Коваль спускался медленно, раздвигая руками ветки. Немцы били рядом длинными очередями. Через несколько минут мотор взревел — мотоцикл уезжал обратно. И Матеуш подумал, что скоро сюда явятся жандармы.

Спешно уходили в сторону Зачернянского леса. Пробирались вдоль ручья, часть пути шли по воде, чтобы собаки не взяли след. Потом лесами обошли хутор в Корытковцах, пересекли просеку и достигли хозяйства лесника — старого Юрася, дяди Гулы. Небо уже светлело. Было самое время отдохнуть. Залаяла собака и сразу же замолкла, усмиренная Юрасем. Лесничий ждал их, сидя на крыльце. Он завел их на гумно, где было сено. Потом принес большущую буханку хлеба, молоко и вареные яйца.

— Курить можете здесь, — показал рукой на глиняный пол, — только осторожней.

— Ясно, — кивнул головой Коза, — не беспокойтесь.

* * *

Воскресное утро было погожее и теплое. В лесу щебетали птицы, на дворе лениво кудахтали куры. Из хлева вытолкали коров. Они топтались у колодца, пока парень в расстегнутой рубахе не выгнал их за ворота. Косые лучи солнца через щели между досками проникали внутрь гумна. Коваль, прижавшись к стене, наблюдал за маленьким мирком хозяйства лесника.

Юрась обмотал голову сеткой, взял дымарь. За домом, отгороженные от леса изгородью, стояли ульи. Юрась спокойно, не торопясь, поднял первую крышку улья, одну за другой достал рамки. Одни уложил обратно, другие отставил в сторону. У крыльца собрались куры. Жена Юрася бросила им отруби, куры хлопотливо засновали около ее ног. Пес лениво потянулся возле будки. Если бы не посапывание спящих усталых людей, по уши зарывшихся в сене, можно было бы забыть о войне и оккупации.
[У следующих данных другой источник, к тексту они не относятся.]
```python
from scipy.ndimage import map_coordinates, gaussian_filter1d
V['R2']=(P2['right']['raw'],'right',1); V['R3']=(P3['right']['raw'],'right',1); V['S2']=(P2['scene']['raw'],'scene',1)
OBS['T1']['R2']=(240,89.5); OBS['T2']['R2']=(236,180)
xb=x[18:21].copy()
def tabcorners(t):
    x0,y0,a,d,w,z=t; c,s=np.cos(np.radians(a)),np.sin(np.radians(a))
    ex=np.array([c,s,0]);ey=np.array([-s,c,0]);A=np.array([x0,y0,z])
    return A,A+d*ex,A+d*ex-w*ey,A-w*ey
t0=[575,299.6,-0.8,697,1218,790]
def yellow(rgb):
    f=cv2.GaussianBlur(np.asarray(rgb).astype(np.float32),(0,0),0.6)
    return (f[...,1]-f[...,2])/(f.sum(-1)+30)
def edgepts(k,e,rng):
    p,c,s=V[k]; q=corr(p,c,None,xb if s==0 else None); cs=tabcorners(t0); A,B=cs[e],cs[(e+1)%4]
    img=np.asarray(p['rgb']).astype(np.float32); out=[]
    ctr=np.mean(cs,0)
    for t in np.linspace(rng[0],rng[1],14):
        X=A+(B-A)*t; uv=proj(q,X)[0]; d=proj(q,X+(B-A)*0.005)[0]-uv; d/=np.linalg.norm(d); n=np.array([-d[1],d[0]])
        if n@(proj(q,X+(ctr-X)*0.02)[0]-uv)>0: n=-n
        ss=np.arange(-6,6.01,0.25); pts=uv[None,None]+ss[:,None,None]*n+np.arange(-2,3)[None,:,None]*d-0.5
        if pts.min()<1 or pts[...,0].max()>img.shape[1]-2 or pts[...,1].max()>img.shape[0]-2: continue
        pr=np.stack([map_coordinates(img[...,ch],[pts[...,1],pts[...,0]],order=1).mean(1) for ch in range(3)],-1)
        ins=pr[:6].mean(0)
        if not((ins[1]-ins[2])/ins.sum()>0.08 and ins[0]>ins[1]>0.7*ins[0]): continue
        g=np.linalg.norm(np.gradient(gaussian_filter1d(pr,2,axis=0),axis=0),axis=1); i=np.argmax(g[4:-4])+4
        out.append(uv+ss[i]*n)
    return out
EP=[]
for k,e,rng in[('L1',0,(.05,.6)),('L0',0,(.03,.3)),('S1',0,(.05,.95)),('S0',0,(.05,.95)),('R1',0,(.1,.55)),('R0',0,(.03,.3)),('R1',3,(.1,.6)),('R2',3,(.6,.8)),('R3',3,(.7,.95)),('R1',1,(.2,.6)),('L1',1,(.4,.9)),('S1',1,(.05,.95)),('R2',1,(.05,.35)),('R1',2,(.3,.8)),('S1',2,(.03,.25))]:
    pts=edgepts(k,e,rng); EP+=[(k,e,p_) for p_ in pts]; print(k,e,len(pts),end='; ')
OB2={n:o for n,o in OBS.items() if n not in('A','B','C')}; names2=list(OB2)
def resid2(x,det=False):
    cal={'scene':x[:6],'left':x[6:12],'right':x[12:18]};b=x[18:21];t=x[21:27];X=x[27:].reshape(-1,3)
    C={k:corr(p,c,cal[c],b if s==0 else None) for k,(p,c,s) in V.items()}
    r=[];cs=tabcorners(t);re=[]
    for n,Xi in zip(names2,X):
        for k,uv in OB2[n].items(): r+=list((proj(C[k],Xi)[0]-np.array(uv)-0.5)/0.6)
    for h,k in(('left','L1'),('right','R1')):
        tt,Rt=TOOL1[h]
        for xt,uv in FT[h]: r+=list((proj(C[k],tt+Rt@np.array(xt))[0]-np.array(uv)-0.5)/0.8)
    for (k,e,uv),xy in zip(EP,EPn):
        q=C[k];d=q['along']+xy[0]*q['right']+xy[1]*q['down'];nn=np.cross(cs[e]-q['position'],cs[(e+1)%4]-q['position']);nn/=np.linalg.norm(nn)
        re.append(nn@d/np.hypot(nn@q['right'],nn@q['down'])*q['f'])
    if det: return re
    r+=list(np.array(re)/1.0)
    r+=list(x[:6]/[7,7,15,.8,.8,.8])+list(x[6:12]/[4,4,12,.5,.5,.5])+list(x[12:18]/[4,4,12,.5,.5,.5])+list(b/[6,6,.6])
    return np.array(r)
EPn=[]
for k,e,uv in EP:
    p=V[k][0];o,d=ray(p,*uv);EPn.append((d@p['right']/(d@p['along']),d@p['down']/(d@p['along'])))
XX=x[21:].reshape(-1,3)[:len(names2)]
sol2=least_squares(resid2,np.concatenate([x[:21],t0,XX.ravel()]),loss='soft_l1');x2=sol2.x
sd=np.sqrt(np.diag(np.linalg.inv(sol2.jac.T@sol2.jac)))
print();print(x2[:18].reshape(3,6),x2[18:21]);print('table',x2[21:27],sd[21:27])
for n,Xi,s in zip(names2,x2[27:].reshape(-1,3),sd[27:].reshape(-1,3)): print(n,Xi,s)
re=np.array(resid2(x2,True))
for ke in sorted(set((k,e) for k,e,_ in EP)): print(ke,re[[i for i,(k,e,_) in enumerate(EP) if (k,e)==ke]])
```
Первая операция удалась. Вроде бы сделали немного: спилили три телеграфных столба и подожгли мостик. Всего-навсего маленький эпизод, который, самое большее, разозлит начальника повятовой жандармерии и, может, даже не станет известен крайсляйтеру. Однако он оставит свой след в полицейском рапорте. А может, и еще где-нибудь?

Первая, лишь только первая операция. За ней должны последовать другие. Для этого нужны, однако, люди и оружие. Немного смогут они сделать, выводя каждый раз боевую группу из города. Что-то надо придумать. Коваль прислушивался к дыханию спящих и думал, что не может ставить под сомнение достигнутый результат. Хорошо то, что они вышли, что отважились, что положили начало…

Метеку он сказал, что ходил ремонтировать жнейку в деревню. Впрочем, сын возвратился домой поздно, усталый, разгоряченный. Сначала не хотел ни о чем говорить, но после ужина отошел.

— У жандармов ночью была тревога, — начал он. — Несколько машин выехало в сторону Сандомира.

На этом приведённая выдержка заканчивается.